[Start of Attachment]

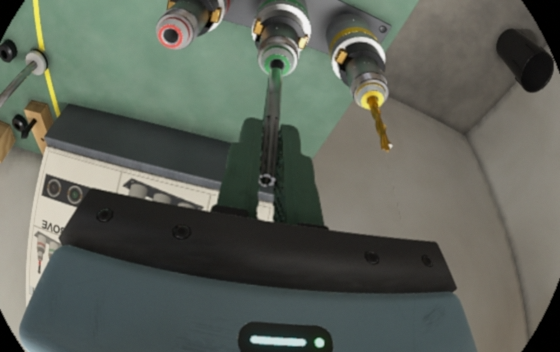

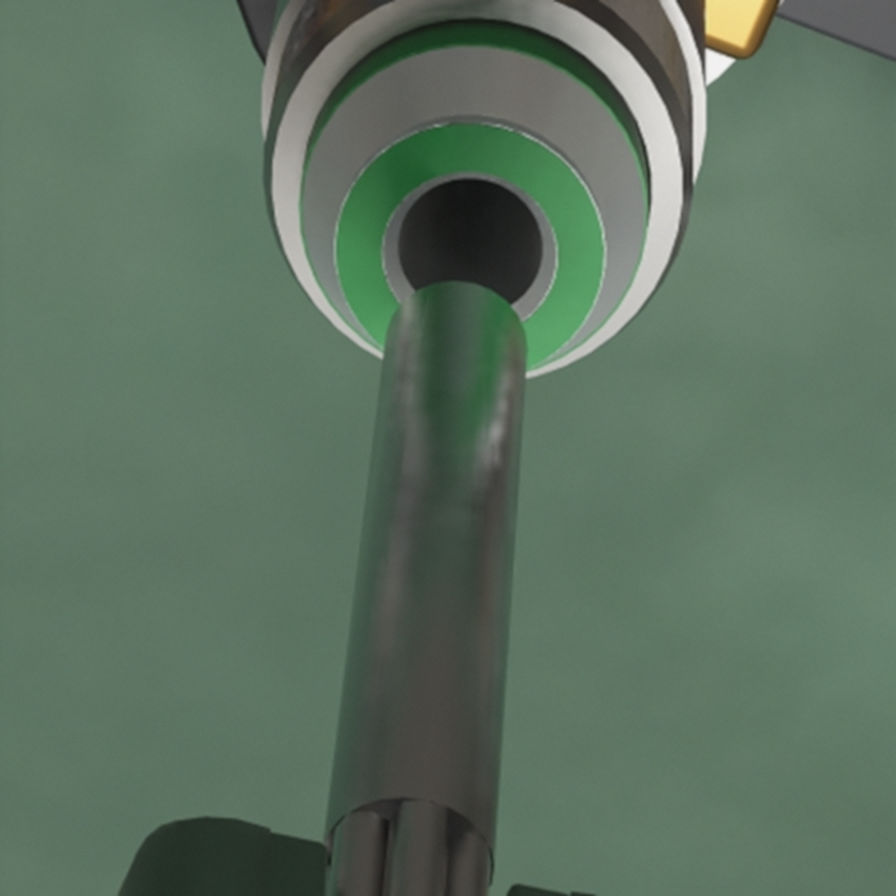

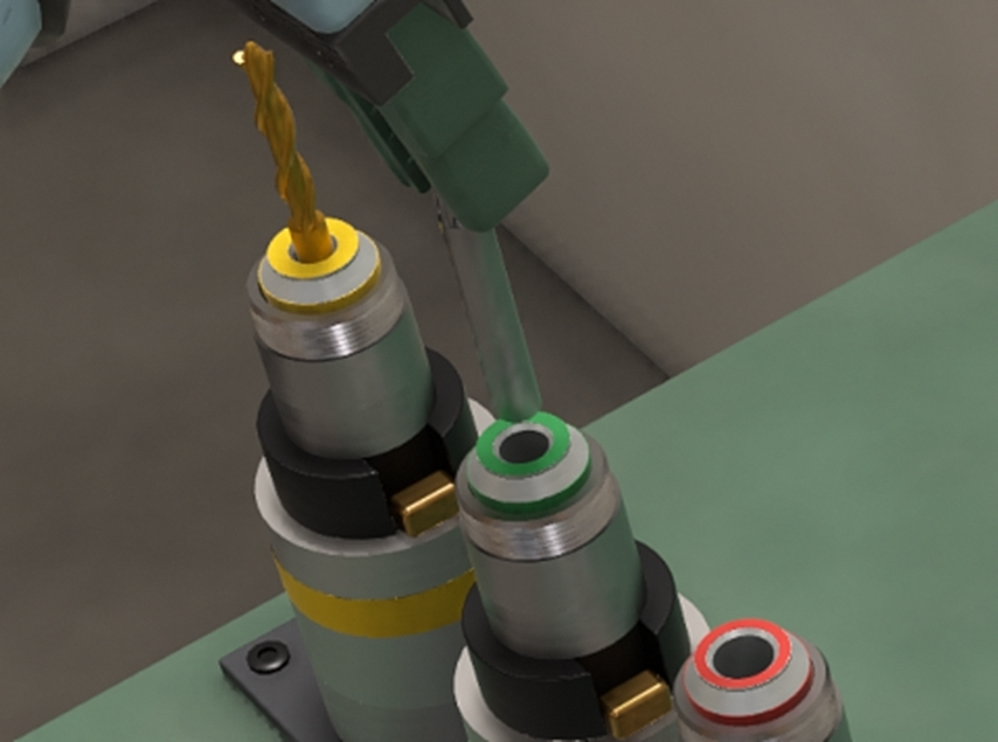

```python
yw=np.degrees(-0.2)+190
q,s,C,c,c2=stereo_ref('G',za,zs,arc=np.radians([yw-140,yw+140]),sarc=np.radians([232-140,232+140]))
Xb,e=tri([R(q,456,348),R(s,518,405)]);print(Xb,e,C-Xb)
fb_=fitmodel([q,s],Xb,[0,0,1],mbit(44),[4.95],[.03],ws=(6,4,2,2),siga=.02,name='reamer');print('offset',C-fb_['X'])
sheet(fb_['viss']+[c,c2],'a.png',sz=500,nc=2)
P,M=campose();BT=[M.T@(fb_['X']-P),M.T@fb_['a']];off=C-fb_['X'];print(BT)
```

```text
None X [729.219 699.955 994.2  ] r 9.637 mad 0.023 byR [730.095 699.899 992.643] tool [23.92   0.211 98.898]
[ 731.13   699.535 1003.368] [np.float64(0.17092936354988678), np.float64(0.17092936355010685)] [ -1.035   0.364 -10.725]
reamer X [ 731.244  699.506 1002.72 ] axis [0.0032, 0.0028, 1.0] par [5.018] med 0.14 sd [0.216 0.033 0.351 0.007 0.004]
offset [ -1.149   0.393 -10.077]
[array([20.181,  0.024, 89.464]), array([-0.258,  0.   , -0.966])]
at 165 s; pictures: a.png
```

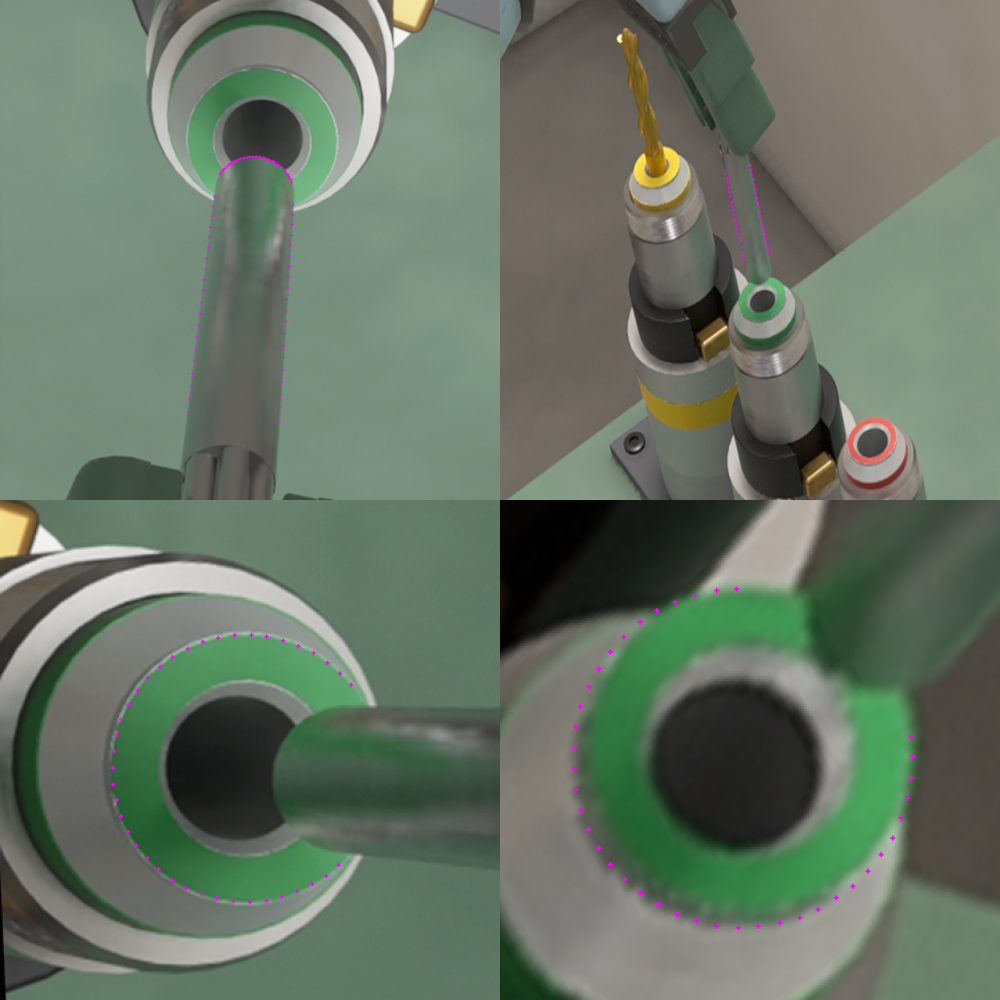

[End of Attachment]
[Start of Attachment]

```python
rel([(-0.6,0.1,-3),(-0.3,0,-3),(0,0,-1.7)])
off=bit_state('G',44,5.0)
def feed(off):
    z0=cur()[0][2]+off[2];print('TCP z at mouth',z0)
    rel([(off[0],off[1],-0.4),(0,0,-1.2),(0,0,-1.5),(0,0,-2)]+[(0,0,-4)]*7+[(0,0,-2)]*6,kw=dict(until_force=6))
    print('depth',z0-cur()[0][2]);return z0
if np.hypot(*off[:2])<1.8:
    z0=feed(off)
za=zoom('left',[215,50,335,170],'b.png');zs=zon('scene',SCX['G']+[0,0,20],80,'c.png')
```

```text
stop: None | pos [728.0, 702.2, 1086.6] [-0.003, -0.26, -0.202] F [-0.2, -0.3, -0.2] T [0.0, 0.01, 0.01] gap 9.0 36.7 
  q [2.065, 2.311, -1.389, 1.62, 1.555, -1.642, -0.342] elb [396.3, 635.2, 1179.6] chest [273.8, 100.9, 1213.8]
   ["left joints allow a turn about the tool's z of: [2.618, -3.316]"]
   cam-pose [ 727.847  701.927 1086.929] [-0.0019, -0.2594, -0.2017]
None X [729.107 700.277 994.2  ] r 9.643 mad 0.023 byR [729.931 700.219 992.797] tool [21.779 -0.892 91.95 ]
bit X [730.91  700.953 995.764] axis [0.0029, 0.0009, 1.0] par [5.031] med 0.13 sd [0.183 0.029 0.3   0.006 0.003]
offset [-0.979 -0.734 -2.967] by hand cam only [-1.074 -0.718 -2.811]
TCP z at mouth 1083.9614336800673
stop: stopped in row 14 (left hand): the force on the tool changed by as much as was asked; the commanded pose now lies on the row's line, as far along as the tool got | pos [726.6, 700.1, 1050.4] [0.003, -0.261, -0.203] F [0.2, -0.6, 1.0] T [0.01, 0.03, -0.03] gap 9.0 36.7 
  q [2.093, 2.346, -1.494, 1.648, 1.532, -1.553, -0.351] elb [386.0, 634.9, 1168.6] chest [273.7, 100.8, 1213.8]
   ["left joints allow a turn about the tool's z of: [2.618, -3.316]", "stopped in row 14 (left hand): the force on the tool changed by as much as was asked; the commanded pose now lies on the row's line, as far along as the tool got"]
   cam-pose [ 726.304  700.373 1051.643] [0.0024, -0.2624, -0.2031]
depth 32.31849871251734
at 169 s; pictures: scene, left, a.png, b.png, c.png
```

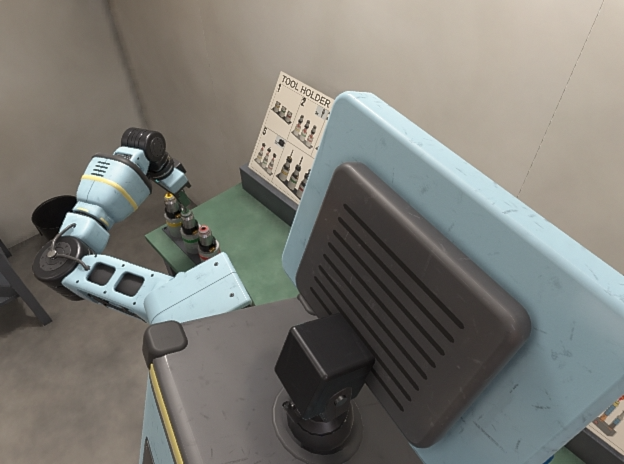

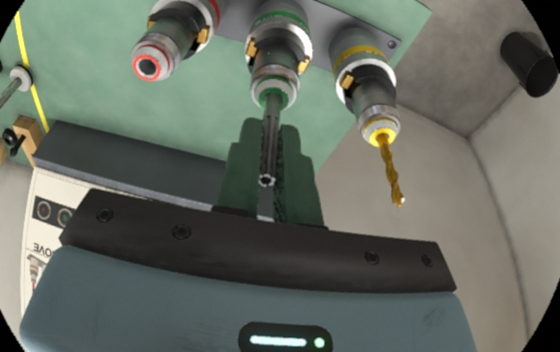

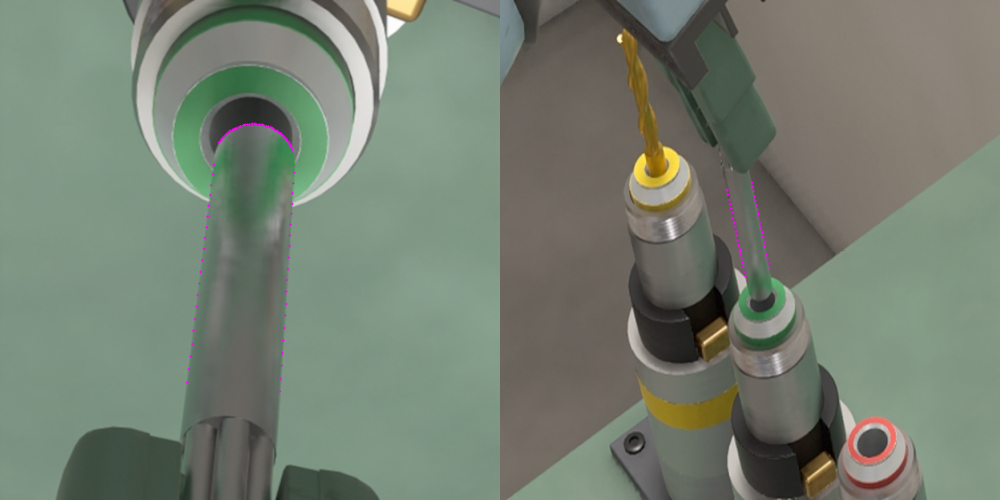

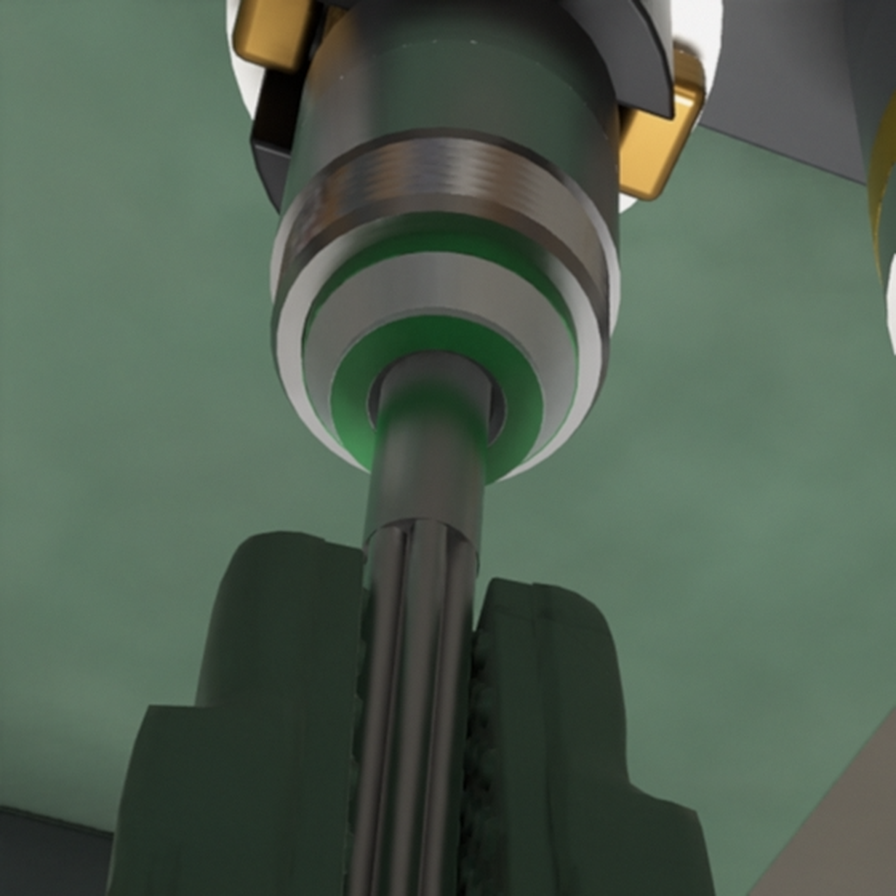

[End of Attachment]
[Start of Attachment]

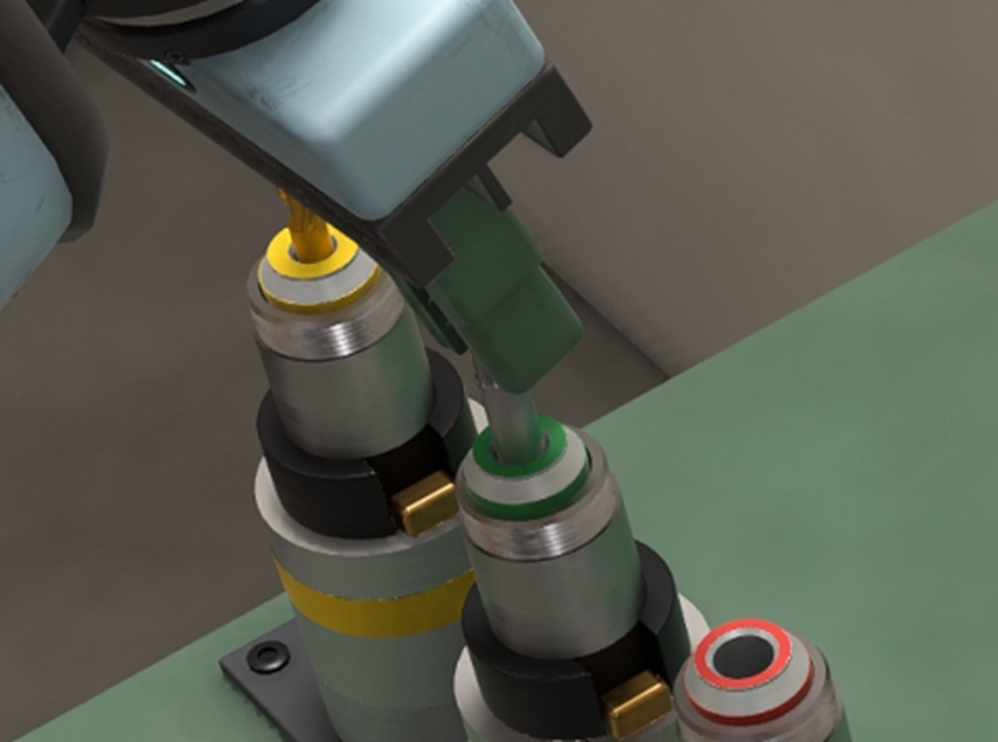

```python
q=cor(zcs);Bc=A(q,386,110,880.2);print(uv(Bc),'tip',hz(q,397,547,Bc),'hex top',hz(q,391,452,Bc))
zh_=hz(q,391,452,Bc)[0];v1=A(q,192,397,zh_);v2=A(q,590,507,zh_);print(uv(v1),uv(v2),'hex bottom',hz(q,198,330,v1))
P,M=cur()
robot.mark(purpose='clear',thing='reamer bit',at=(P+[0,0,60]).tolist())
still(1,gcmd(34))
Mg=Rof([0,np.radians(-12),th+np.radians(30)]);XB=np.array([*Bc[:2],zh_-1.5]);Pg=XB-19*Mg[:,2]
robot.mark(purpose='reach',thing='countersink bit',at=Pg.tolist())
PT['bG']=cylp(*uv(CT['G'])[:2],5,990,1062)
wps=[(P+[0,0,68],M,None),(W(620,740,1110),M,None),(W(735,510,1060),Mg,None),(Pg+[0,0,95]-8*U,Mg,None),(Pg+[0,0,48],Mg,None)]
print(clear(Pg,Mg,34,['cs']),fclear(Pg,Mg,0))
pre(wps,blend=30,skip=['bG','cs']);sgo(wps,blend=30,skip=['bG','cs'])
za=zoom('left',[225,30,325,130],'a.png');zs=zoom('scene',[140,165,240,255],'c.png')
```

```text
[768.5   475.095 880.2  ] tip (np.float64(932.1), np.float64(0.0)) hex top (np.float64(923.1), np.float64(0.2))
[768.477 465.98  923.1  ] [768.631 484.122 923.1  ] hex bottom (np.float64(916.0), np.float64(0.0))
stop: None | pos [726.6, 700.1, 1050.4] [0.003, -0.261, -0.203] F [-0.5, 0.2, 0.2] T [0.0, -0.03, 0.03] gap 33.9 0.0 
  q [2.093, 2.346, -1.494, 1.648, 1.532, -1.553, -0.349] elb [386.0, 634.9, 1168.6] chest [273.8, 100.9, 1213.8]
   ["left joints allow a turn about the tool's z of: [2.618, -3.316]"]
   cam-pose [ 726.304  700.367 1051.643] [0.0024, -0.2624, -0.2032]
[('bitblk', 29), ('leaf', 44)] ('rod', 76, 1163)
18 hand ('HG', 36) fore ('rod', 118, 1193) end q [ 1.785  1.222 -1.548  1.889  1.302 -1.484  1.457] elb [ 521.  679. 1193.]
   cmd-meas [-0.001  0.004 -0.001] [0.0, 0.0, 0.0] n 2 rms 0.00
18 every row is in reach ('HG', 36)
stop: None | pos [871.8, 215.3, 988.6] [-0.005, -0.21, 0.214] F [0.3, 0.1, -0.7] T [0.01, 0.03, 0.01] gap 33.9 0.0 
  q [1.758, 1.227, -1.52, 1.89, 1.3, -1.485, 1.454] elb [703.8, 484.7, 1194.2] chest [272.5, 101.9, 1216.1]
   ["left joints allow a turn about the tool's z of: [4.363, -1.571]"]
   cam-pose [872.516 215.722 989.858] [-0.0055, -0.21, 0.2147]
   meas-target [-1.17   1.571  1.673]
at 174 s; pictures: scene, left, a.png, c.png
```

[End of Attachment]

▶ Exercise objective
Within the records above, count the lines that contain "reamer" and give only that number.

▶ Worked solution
3